What came back surprised her.

Trace amounts of pesticides, dioxin and a jet fuel ingredient — as well as high to average levels of flame retardants — were all found in her breast milk. How could something like this happen? Find the answer here.

Bonus II: A conservative shareholder of Time Warner wants to muzzle anti-Tea Party remarks from Morgan Freeman, who’s on a publicity tour for a movie. Tech/media analyst Dan Gillmor says the correct response should have been, “‘Have you ever heard of free speech, you jerk? I don’t care how many shares you own.'”

Bonus III: The rape in the Boundary Waters. (WCCO)

TODAY’S QUESTION

Recent departures of senior leaders from Best Buy have cast a new light on office relationships between employees of different ranks. Today’s Question: Have personal relationships in the workplace ever presented a problem for you?

WHAT WE’RE DOING

Daily Circuit (9-12 p.m.) – First hour: Leaders of the Minnesota House of Representatives assess the just-concluded legislative session.

Second hour: Life in North Dakota’s Oil Patch.

Third hour: The golden age of local music.

MPR News Presents (12-1 pm): On the anniversary of the 1954 Supreme Court decision in Brown v. Board of Education, an American RadioWorks documentary, “Thurgood Marshall Before the Court.” Before Thurgood Marshall was named to the Supreme Court, he was the NAACP attorney who spearheaded the school desegregation case.

Talk of the Nation (1-3 p.m.) – First hour: New choices for amputees.

Second hour: The consequences of an economic collapse in Greece.

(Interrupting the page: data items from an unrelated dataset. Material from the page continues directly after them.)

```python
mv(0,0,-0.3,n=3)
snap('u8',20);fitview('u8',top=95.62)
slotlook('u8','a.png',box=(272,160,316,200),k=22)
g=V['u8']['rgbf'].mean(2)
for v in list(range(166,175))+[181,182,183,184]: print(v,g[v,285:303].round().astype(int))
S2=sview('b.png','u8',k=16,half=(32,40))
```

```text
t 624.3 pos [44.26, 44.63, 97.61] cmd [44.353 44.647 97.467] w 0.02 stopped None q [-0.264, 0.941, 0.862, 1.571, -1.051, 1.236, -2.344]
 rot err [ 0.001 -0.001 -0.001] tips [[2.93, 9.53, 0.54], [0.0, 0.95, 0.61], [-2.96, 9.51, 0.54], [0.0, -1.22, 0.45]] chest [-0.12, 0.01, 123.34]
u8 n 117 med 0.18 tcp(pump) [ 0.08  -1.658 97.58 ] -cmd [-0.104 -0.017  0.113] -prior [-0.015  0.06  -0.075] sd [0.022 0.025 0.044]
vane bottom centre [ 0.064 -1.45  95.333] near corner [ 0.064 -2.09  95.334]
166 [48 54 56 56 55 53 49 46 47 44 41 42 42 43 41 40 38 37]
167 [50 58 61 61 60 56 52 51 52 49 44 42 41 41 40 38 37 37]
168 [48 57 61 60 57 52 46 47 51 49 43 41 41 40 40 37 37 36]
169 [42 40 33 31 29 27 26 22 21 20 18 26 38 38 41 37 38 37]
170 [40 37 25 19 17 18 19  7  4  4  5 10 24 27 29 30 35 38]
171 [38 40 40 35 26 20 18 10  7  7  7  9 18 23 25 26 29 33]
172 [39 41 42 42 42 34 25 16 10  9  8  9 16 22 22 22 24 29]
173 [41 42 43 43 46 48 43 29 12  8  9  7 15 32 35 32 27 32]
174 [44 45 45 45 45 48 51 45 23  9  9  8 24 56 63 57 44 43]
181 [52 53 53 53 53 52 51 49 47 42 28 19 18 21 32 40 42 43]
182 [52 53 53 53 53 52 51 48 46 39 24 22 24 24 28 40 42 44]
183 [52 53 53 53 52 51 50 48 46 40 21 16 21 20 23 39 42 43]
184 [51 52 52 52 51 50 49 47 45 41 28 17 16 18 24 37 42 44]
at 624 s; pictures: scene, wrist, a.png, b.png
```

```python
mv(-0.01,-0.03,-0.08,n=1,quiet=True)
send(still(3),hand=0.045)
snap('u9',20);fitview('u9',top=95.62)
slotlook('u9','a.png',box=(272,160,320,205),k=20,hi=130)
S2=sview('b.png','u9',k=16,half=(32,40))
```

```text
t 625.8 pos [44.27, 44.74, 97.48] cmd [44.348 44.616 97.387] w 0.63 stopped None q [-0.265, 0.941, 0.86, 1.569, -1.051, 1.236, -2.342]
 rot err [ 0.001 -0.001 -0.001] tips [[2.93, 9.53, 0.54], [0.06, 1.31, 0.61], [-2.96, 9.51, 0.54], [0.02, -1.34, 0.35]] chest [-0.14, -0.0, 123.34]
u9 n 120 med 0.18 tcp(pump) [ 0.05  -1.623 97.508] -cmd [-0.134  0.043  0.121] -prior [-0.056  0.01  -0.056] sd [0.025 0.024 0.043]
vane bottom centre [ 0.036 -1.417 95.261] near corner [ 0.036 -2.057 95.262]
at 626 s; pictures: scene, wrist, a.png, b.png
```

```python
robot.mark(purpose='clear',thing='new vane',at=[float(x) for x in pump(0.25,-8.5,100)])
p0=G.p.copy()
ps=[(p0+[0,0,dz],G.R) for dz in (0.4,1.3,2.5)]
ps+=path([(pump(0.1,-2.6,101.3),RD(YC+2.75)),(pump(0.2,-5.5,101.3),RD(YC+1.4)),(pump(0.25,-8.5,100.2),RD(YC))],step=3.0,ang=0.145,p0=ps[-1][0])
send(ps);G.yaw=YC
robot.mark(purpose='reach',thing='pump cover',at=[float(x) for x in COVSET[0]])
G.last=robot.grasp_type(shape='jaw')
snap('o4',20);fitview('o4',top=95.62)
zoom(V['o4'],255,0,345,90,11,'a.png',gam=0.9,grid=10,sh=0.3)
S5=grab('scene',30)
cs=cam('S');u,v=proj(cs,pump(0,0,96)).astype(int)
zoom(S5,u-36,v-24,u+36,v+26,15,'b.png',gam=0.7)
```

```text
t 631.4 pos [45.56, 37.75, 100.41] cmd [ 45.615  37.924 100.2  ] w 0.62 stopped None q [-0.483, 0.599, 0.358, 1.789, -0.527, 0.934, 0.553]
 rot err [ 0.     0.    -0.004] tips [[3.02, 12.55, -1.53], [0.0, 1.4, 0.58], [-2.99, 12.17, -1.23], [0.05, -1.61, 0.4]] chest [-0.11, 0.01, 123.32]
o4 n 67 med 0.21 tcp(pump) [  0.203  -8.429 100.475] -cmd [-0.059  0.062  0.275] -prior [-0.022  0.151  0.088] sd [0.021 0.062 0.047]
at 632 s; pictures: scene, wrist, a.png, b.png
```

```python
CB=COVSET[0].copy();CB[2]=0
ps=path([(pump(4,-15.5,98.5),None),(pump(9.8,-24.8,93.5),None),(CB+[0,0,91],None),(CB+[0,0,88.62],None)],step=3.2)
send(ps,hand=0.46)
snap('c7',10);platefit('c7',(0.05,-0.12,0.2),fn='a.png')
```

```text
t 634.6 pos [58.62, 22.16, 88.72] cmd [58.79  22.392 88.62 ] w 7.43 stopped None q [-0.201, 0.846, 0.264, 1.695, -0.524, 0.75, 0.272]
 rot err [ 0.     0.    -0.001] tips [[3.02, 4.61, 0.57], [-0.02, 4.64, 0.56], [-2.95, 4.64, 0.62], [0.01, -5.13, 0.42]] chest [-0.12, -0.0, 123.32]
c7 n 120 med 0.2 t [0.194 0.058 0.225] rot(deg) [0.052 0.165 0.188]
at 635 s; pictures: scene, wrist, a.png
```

All Things Considered (3-6:30 p.m.) – Local bands on late-night television two nights in a row, an almost all-local “Rock the Garden,” local bands selling out First Avenue’s main room more than ever — there are enough indicators to prompt Chris Roberts to ask local music observers and practitioners whether this is another golden era for local music.

Minneapolis Park Board Director of Forestry Ralph Sievert talks about the task of replacing the trees destroyed by last May’s tornado.